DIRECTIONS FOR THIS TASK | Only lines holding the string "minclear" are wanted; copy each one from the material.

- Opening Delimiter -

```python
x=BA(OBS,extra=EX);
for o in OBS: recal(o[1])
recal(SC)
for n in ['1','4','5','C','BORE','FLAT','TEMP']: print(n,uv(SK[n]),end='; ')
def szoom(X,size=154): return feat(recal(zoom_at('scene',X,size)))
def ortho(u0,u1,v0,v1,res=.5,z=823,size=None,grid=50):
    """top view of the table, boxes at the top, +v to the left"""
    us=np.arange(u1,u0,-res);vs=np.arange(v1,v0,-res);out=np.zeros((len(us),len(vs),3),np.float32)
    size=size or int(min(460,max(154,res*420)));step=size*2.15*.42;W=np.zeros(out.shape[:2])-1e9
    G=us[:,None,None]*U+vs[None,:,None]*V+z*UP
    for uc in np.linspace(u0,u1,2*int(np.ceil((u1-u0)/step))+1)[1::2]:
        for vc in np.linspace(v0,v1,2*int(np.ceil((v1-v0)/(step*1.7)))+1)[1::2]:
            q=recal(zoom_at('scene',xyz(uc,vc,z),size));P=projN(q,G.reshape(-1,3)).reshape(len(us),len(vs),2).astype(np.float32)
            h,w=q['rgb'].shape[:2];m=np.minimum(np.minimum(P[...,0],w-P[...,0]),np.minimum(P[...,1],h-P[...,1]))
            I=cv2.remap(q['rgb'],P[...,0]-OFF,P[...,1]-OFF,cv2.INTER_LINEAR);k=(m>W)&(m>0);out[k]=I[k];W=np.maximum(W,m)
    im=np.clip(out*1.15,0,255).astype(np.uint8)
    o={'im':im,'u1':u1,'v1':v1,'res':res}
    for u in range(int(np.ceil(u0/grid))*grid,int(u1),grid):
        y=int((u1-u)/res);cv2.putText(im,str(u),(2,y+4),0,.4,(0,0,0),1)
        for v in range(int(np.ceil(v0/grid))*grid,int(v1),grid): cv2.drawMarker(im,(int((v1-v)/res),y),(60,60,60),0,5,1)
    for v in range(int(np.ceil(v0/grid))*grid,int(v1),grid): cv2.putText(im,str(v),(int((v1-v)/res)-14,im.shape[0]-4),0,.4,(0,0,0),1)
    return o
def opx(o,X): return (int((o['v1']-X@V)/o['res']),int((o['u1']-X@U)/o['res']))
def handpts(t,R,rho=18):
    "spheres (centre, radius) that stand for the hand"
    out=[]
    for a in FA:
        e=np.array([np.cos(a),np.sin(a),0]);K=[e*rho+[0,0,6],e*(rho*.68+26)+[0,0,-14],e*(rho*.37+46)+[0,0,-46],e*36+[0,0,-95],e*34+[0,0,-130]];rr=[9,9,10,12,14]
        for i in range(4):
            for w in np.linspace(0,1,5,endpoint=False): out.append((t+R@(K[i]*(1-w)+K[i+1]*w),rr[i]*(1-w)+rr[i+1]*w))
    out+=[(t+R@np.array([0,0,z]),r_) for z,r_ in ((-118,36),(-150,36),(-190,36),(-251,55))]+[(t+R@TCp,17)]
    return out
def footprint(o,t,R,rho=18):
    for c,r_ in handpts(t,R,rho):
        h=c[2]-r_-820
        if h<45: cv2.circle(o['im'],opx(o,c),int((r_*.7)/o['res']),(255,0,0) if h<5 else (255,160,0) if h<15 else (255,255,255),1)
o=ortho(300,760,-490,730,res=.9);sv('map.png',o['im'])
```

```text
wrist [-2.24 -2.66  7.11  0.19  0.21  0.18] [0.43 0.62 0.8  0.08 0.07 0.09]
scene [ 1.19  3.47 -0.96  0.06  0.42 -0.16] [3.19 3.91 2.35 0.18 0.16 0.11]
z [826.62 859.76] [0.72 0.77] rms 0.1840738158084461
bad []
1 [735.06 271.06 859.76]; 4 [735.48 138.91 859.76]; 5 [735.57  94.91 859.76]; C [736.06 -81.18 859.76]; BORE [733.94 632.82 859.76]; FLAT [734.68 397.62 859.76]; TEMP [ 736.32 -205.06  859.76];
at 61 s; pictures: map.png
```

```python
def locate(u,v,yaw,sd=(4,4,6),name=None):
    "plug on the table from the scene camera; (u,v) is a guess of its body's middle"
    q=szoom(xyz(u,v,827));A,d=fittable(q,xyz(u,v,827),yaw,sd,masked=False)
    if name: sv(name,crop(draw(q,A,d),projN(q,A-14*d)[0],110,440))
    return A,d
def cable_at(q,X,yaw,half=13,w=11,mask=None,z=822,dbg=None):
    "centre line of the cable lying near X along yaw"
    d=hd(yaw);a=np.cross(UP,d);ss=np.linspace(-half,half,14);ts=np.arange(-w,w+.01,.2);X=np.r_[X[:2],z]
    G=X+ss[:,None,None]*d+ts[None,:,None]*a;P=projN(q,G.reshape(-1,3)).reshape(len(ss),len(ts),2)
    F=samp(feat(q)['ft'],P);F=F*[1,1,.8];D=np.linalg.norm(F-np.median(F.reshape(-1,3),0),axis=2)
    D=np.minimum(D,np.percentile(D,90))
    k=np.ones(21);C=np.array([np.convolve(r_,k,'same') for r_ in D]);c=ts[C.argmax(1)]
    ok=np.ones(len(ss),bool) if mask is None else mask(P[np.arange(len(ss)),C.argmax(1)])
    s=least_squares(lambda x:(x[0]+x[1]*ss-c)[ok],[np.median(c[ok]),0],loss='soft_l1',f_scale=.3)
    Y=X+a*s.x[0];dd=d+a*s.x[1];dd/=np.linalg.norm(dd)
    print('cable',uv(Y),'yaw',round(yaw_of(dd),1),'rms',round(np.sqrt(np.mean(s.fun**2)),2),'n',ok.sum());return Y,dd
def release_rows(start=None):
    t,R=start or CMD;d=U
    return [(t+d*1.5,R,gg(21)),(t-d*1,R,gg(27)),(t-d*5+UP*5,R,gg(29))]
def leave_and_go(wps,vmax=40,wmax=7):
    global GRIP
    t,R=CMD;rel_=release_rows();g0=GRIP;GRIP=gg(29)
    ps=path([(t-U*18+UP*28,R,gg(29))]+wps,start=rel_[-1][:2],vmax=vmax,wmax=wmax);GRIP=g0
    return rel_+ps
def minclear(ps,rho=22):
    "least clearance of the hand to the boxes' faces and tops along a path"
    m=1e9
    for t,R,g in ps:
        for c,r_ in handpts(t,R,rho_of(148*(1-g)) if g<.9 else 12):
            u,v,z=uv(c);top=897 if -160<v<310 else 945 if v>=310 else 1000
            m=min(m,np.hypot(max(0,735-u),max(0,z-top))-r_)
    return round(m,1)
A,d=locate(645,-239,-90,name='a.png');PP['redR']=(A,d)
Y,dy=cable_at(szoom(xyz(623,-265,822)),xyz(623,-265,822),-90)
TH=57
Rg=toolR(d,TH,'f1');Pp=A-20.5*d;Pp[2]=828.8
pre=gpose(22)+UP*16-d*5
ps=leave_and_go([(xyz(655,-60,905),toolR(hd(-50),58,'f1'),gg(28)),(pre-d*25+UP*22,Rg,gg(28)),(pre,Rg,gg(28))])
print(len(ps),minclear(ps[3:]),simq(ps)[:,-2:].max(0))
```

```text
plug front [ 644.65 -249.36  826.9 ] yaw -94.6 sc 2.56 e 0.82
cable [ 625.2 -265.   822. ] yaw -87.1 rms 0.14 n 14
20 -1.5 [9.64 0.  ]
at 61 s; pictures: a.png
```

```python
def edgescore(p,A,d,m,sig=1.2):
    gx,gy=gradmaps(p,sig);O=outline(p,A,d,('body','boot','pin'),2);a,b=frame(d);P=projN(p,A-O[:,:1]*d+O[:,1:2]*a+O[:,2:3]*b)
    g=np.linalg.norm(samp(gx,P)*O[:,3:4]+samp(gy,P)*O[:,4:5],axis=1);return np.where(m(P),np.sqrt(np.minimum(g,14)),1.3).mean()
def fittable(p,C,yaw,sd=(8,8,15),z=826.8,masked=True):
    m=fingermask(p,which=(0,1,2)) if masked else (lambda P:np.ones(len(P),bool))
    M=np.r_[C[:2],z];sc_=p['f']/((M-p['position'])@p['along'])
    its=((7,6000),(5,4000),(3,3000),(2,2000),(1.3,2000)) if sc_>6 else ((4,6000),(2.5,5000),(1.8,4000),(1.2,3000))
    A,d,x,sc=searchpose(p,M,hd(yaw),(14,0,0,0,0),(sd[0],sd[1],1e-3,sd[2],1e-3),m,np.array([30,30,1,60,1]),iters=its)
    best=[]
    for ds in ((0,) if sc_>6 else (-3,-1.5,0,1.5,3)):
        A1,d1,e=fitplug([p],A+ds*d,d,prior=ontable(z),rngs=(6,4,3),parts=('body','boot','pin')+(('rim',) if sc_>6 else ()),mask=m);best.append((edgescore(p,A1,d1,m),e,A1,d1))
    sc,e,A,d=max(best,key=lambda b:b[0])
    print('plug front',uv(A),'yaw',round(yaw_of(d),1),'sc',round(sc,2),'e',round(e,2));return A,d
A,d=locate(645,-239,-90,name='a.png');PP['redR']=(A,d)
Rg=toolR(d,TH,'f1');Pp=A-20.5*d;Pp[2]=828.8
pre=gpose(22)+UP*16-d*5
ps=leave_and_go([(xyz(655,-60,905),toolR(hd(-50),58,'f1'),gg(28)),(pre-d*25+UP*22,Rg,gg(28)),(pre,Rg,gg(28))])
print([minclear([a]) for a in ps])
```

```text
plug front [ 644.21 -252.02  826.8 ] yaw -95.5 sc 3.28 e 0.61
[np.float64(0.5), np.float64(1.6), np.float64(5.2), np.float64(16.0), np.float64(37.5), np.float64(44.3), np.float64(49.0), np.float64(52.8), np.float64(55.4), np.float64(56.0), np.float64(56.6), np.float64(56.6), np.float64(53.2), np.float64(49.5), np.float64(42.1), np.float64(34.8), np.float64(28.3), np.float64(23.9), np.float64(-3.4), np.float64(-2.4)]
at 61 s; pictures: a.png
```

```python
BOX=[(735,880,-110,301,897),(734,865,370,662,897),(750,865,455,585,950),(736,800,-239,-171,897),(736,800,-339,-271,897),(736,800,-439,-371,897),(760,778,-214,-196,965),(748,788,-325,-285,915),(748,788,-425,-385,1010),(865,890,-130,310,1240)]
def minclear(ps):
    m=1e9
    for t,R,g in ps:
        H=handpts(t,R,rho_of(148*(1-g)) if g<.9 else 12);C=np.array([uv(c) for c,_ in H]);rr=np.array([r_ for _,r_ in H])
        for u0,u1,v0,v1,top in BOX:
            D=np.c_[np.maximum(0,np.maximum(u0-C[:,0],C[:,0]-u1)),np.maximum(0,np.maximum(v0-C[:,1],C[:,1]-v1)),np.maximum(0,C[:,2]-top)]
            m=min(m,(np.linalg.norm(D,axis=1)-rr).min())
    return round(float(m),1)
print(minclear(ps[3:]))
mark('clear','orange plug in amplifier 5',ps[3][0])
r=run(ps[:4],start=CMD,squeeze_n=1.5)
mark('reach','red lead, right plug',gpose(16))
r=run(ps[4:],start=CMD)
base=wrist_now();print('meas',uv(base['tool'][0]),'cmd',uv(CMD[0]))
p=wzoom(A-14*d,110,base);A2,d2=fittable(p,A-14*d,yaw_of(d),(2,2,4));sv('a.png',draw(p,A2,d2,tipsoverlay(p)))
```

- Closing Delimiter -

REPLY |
def minclear(ps,rho=22):
print(len(ps),minclear(ps[3:]),simq(ps)[:,-2:].max(0))
print([minclear([a]) for a in ps])
def minclear(ps):
print(minclear(ps[3:]))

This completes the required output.